Tutte le strade, a sinistra, portano a Manfredi. Segni, disegni, indizi

Nella confusione fuori e dentro al Nazareno, la figura del sindaco di Napoli si staglia all'orizzonte come federatore immaginato, tra nomi civici e politici

Marianna Rizzini

Tanti segnali, da Prodi che dice a Schlein "non siete visti come vera alternativa" al Pd in subbuglio a Conte ubiquo che non piace ubiquamente al Ruffini carsico. E poi: icivici di Onorato, l'università, l'America's Cup, la città. E Piantedosi e Casini che gli dicono: sei tu l'uomo da battere

Qualcosa lo fa il tono, qualcosa il modo, qualcosa gli indizi che possono anche non tramutarsi subito in prova, ma intanto sono segni, disegni e trame che sembrano puntare tutti verso la stessa direzione. Si inanellano l’uno dietro l’altro, fatti e parole, e il dubbio che vogliano dire qualcosa alla fine viene, tanto più se le circostanze illuminano oggi la figura del sindaco di Napoli Gaetano Manfredi, colui che non vuole (ancora?) dirsi federatore, pur essendolo già di fatto a casa sua, la città dove il campo largo, scricchiolando a tratti, s’è fatto due volte realtà senza grancassa: la prima nel 2021, nel giorno della sua elezione a sindaco, con nome civico che ha messo d’accordo tutti ma in sordina, dopo gli anni più che mai sonori di Luigi De Magistris. 

 

La seconda volta negli ultimi mesi, quando, sotto la sua guida, si è arrivati, nel centrosinistra, a trovare un punto di compromesso tra i dem di Elly Schlein (anche se non tra quelli fedeli al governatore uscente della Campania Vincenzo De Luca) e i Cinque Stelle dell’ex premier Giuseppe Conte, attorno al nome dell’ex presidente della Camera m5s Roberto Fico, grillino assai democristiano nel suo incedere da candidato presidente della Regione. 

 

Ma questo è solo il proscenio. E’ sullo sfondo che gli indizi compongono il quadro. Ecco infatti, nell’arco di un semestre, Manfredi sulla scena a intermittenza.
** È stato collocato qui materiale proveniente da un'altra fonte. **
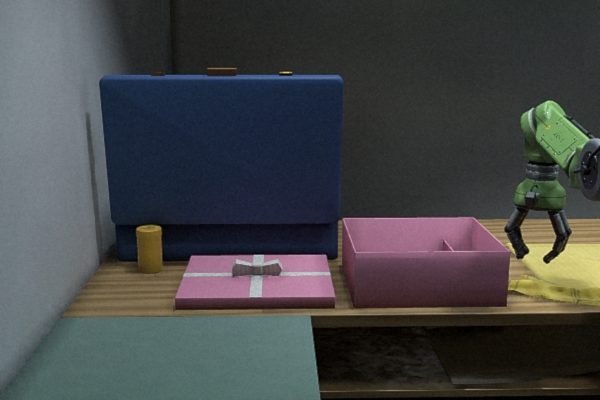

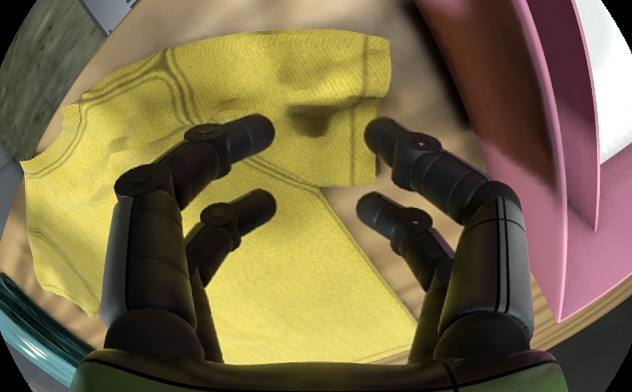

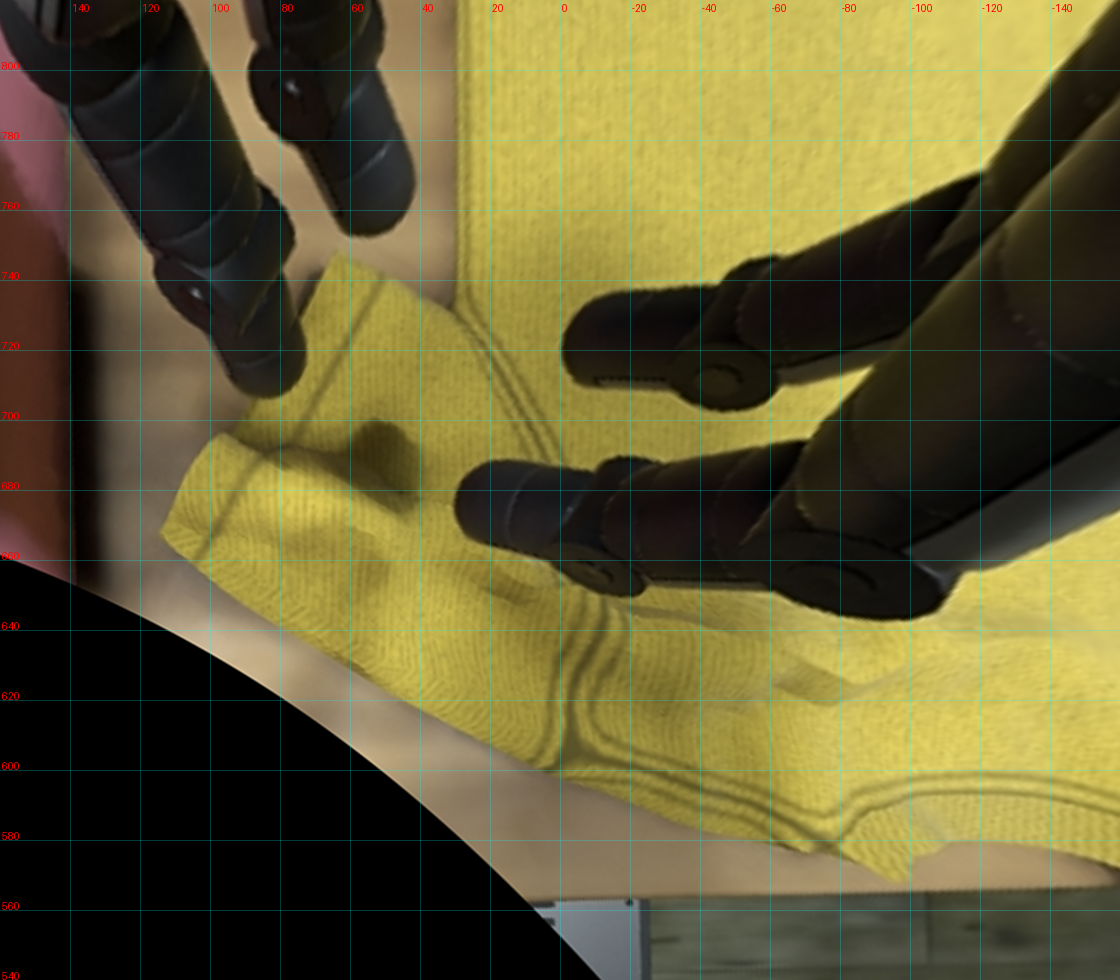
Ecco il presidente Anci – ex rettore, ingegnere, napoletano pacato che tiene famiglia (con figlia laureata in Finanza e moglie medico) senza mai sbandierarla – collocarsi una, due, tre volte tra i nomi di punta del nuovo “Progetto civico Italia” lanciato dall’assessore ai Grandi Eventi, Turismo, Sport e Moda del Comune di Roma Alessandro Onorato, con centinaia di amministratori, la sindaca di Genova Silvia Salis e, soprattutto, l’ispirazione e i buoni auspici del guru dem Goffredo Bettini, king maker di vari leader del Pd. Ancora prima, ecco Manfredi parlare alla Leopolda, nel giorno in cui l’ex premier e leader di Italia Viva Matteo Renzi presenta al mondo il nuovo contenitore politico, altrimenti detto “Casa riformista”. E non basta, ché si è fatta trasversale, negli ultimi tempi, l’idea che sarà infine lui, Manfredi, a raccogliere i panni (o gli stracci) del centrosinistra in cerca di papi mezzi stranieri e mezzi no, per trasformarli, se non in oro, in concreta possibilità di sfidare il centrodestra. Non a caso, dicono gli aruspici, quattro mesi fa, nel giorno delle nozze d’oro di Sandra e Clemente Mastella, il ministro dell’Interno Matteo Piantedosi e il senatore ex diccì e oggi pd Pierferdinando Casini, rivolgendosi a Manfredi, si sono ritrovati ad apostrofare il sindaco di Napoli con la stessa frase: “Gaetano, sarai tu l’uomo da battere”. Dove e come, quasi si teme a dirlo, perché il futuro scranno di candidato premier del centrosinistra è diventato, soltanto a evocarlo, sicura metafora di discordia, mentre si spera via via in profili diversi: in Silvia Salis, per esempio, ma la sindaca di Genova al momento resta nella sua città, pur partecipando agli eventi dei civici (“è troppo presto”, sintetizza Mastella). E che dire di Ernesto Maria Ruffini, ex direttore dell’Agenzia delle Entrate e fondatore dei comitati “Più uno”, in principio benedetto dal professore Romano Prodi, un Prodi che oggi a Schlein dice “non siete visti come vera alternativa”? Fatto sta che la figura di Ruffini s’è fatta carsica: nessuno, al momento, sa dire bene quando, come e se ricomparirà. 

 

Ed è a questo punto della storia che il nome dell’altro professore, cioè di Manfredi, si colora di sfumature federatrici oltre la sua volontà (almeno così dice, negando per ora di essere quel che gli altri vorrebbero già fosse): il sindaco sembra infatti poter arrivare, quatto quatto, là dove si sono arenati i progetti di chi vedeva adatto a federare il centrosinistra l’ex premier e commissario europeo Paolo Gentiloni o là dove il correntone di maggioranza dem – sotto la triplice guida di Dario Franceschini, Andrea Orlando e Roberto Speranza – o la minoranza dem dei riformisti, con la vicepresidente del Parlamento Ue Pina Picierno, ancora non possono o non vogliono osare. O, addirittura, là dove l’ambizioso e ubiquo ex premier a Cinque Stelle Giuseppe Conte si scontra contro una non ubiqua approvazione presso l’elettorato, da cui i flop in alcune regioni, nonostante Conte sappia farsi uomo  di piazza e di mediazione a ore alterne, passando dalla presentazione accorata del libro di Rula Jebreal dal titolo netto – “Genocidio”, inchiesta su Gaza – all’accompagnamento protettivo di Fico che presenta le liste a Napoli, in veste più felpata del più felpato  tra i Cinque stelle odierni.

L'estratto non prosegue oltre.